5. BONDHOLDERS' MEETINGS:

Bondholders are hereby summoned to Bondholders' Meetings in each of the Bond Issues:

Time: 30 September 2022 at 13.00 hours (Oslo time), Place: The premises of Nordic Trustee AS, Kronprinsesse Märthas Plass 1, 0161 Oslo - 7th floor

Agenda:

    1. Approval of the summons.
    1. Approval of the agenda.
    1. Election of two persons to co-sign the minutes together with the chairman.
    1. Request for adoption of proposal:

It is proposed that each Bondholders' Meeting resolves the following:

"The Proposal (as defined in section 2 of the summons to the Bondholders' Meetings in each Bond Issue) is approved by the Bondholders' Meeting.

The Bond Trustee is authorised to enter into the necessary amendment agreements in the relevant Bond Issue in connection with decisions made by the Bondholders' Meeting as well as to take any other action as may be required in relation thereto."

To approve the above resolution in each Bond Issue, Bondholders representing at least 2/3 of the Voting Bonds in each Bond Issue represented in person or by proxy at the relevant Bondholders' Meeting must vote in favour of the resolution. In order to form a quorum, at least 5/10 of the Voting Bonds in each Bond Issue must be represented at the relevant Bondholders' Meeting.

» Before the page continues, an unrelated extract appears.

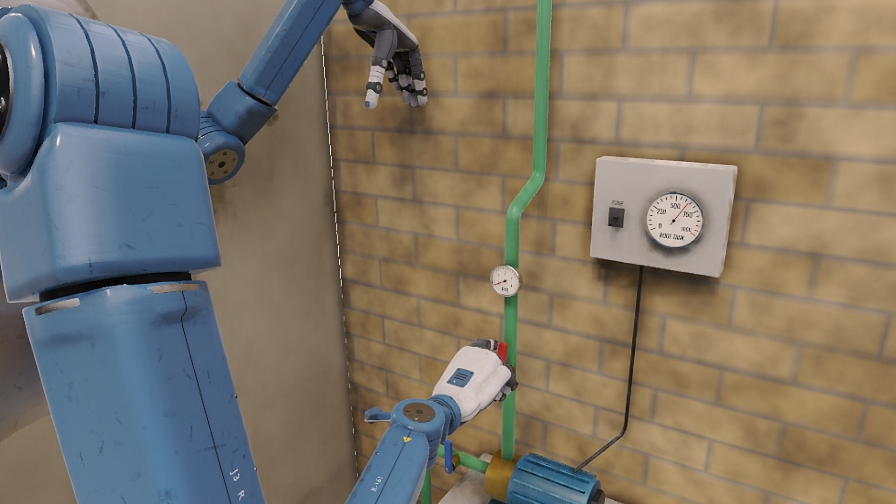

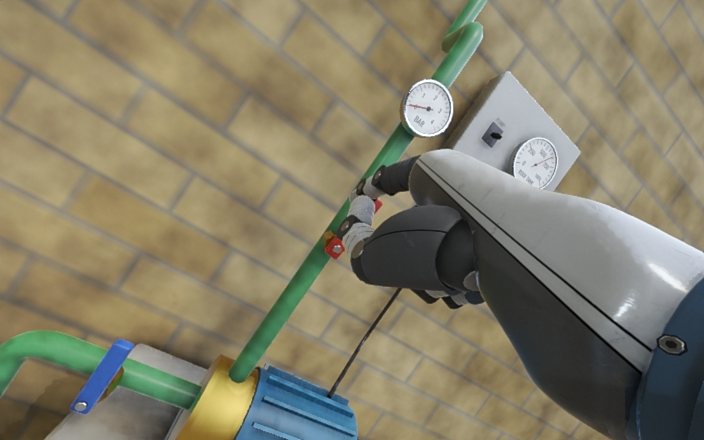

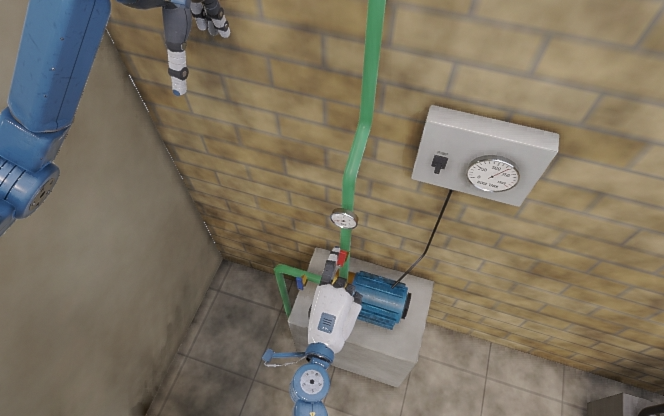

Please find attached a Bondholder's Form from the Securities Depository (VPS), indicating your bondholding at the printing date. The Bondholder's Form will serve as proof of ownership of the Bonds and of the voting rights at the bondholders' meeting. (If the bonds are held in custody - i.e. the owner is not registered directly in the VPS - the custodian must confirm; (i) the owner of the bonds, (ii) the aggregate nominal amount of the bonds and (iii) the account number in VPS on which the bonds are registered.)

The individual bondholder may authorise Nordic Trustee AS to vote on its behalf, in which case the Bondholder's Form also serves as a proxy. A duly signed Bondholder's Form, authorising Nordic Trustee AS to vote, must then be returned to the Bond Trustee in due time before the meeting is scheduled (by scanned e-mail or post – please see the first page of this letter for further details).

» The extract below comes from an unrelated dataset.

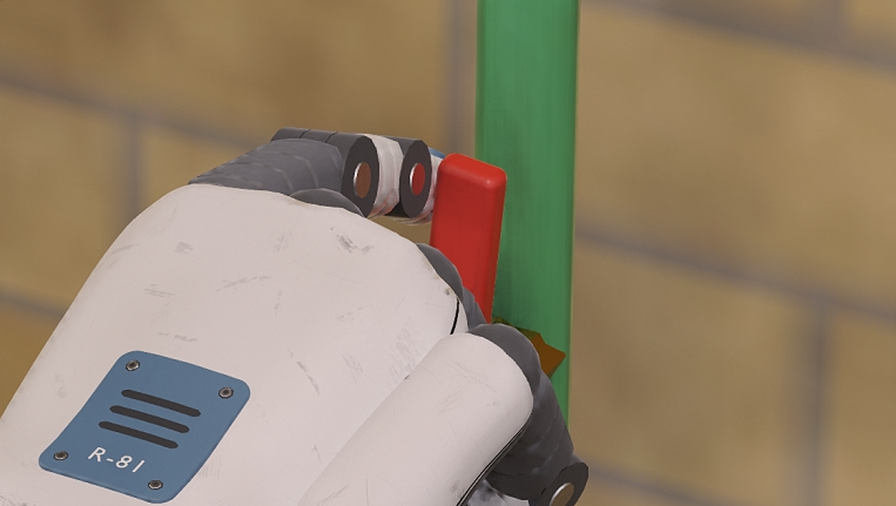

At the Bondholders' Meeting votes may be cast based on Bonds in the relevant Bond Issue held at close of business on the day prior to the date of the Bondholders' Meeting. In the event that Bonds have been transferred to a new owner after the Bondholder's Form was made, the new Bondholder must bring to the Bondholders' Meeting or enclose with the proxy, as the case may be, evidence which the Bond Trustee accepts as sufficient proof of the ownership of the Bonds.

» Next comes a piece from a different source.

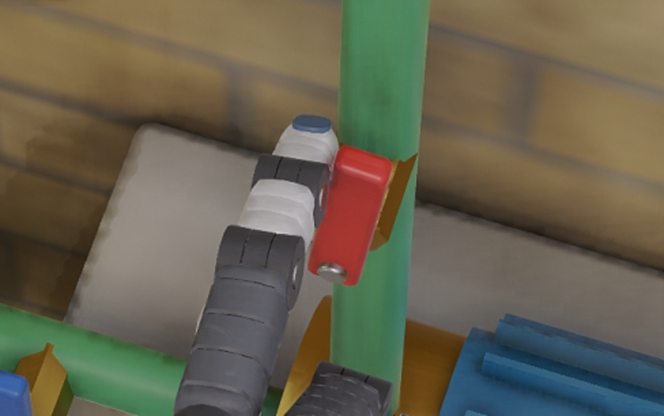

For practical purposes, we request those who intend to attend the Bondholders' Meeting, either in person or by proxy other than to Nordic Trustee AS, to notify the Bond Trustee by telephone or by e-mail ([email protected]) within 16:00 hours (4 pm) (Oslo time) the Business Day before the relevant meeting takes place. Please note that those who intend to register their proxies electronically with VPS must do so within 20:00 hours (8 pm) (Oslo time) the Business Day before the meeting takes place.